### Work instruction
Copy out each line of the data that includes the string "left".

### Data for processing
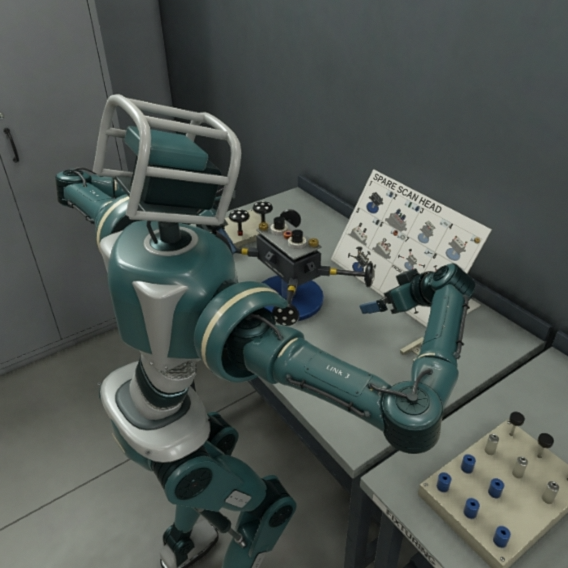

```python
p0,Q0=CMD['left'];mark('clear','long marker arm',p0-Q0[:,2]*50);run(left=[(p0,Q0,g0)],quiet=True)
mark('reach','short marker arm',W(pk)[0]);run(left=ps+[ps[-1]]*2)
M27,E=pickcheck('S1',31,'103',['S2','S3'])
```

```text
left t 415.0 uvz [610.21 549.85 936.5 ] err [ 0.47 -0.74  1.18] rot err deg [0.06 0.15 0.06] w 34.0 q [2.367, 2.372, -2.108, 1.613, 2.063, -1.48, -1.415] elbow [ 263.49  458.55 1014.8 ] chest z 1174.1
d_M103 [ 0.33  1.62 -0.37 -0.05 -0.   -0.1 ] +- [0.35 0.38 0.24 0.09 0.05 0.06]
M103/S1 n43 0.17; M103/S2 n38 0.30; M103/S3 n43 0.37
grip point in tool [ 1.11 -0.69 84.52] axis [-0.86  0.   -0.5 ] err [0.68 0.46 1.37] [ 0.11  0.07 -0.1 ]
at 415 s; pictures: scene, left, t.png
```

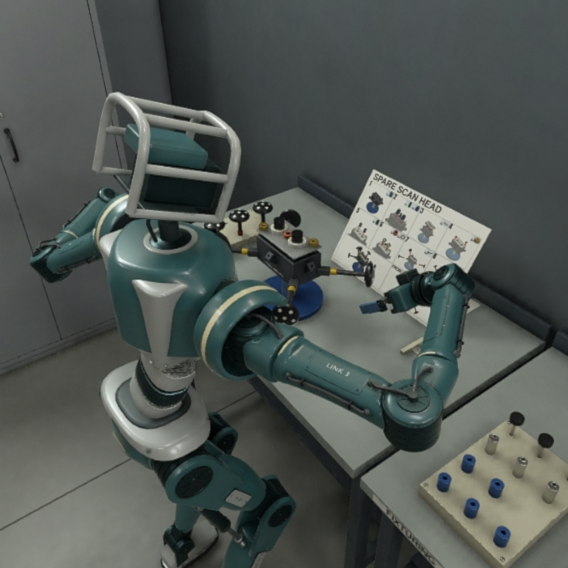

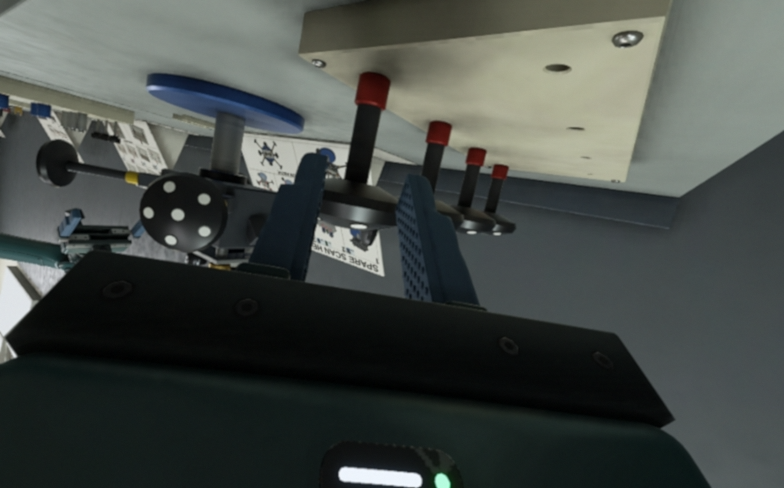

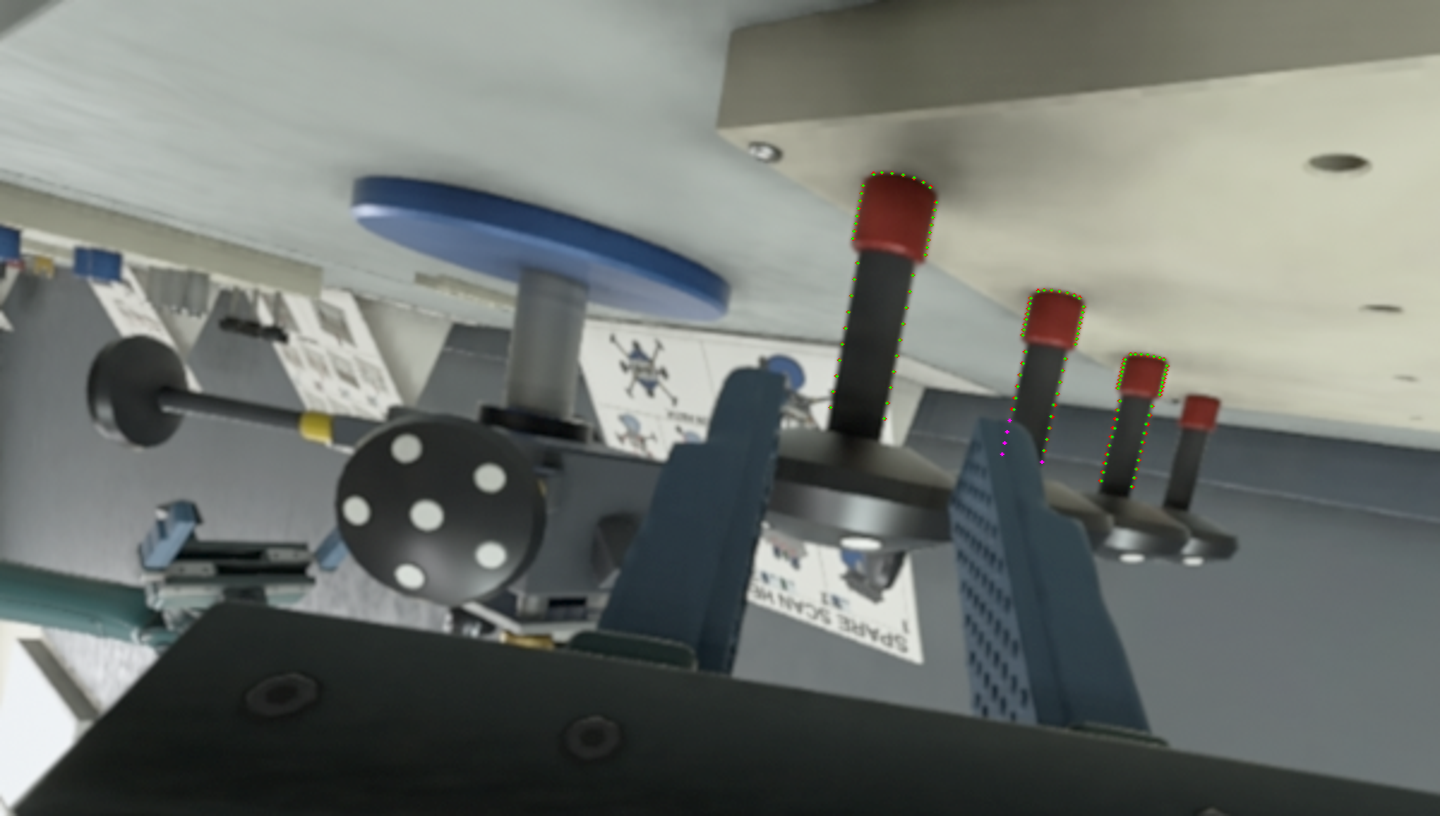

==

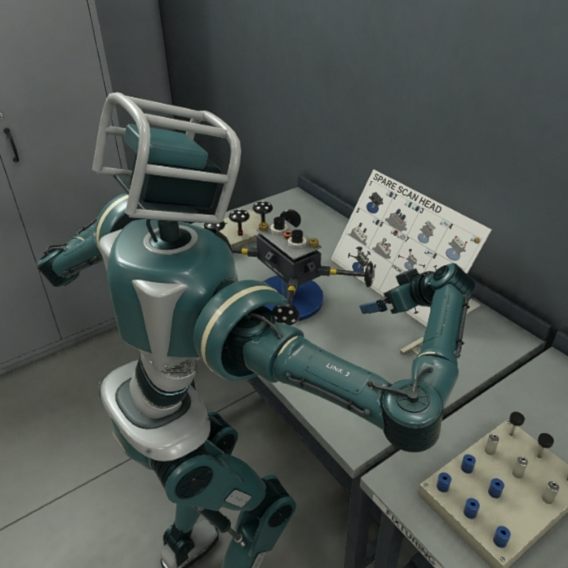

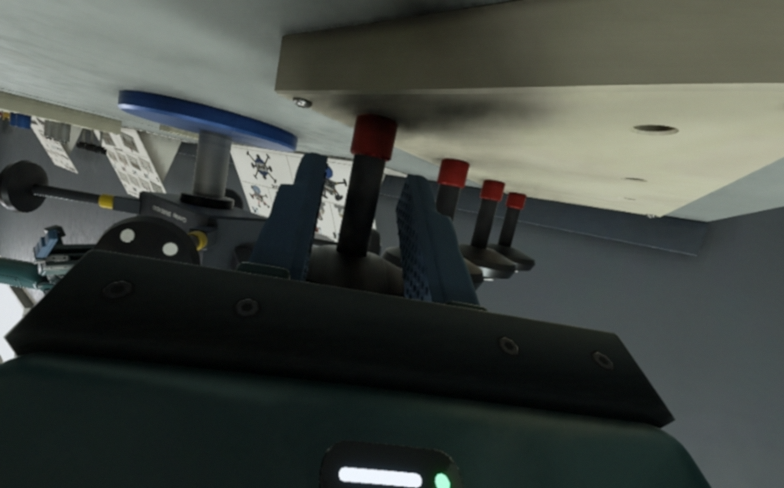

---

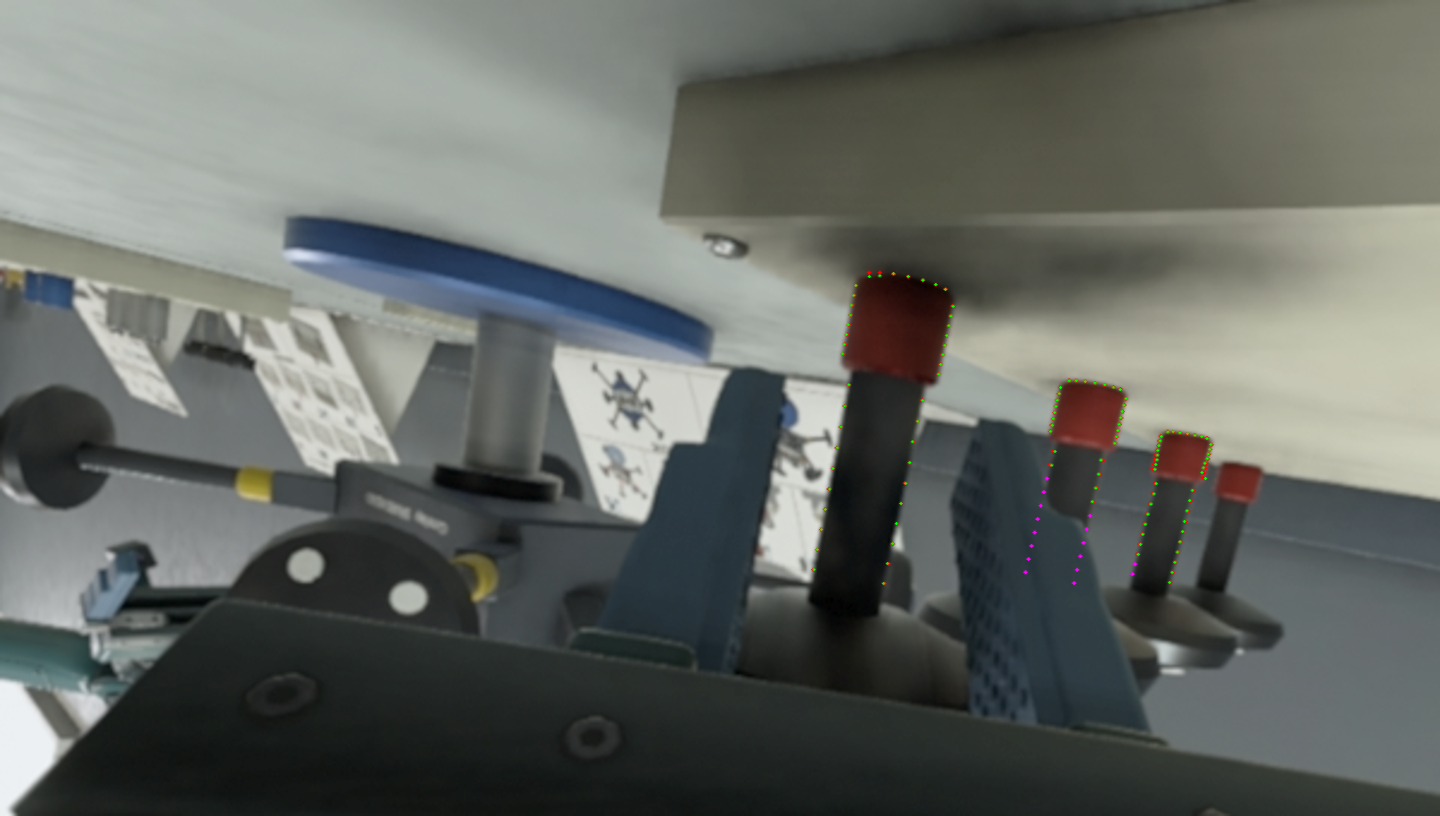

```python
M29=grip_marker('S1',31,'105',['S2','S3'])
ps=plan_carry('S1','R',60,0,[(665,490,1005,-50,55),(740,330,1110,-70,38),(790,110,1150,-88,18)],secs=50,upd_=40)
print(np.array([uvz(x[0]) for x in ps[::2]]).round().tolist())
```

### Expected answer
p0,Q0=CMD['left'];mark('clear','long marker arm',p0-Q0[:,2]*50);run(left=[(p0,Q0,g0)],quiet=True)
mark('reach','short marker arm',W(pk)[0]);run(left=ps+[ps[-1]]*2)
left t 415.0 uvz [610.21 549.85 936.5 ] err [ 0.47 -0.74  1.18] rot err deg [0.06 0.15 0.06] w 34.0 q [2.367, 2.372, -2.108, 1.613, 2.063, -1.48, -1.415] elbow [ 263.49  458.55 1014.8 ] chest z 1174.1
at 415 s; pictures: scene, left, t.png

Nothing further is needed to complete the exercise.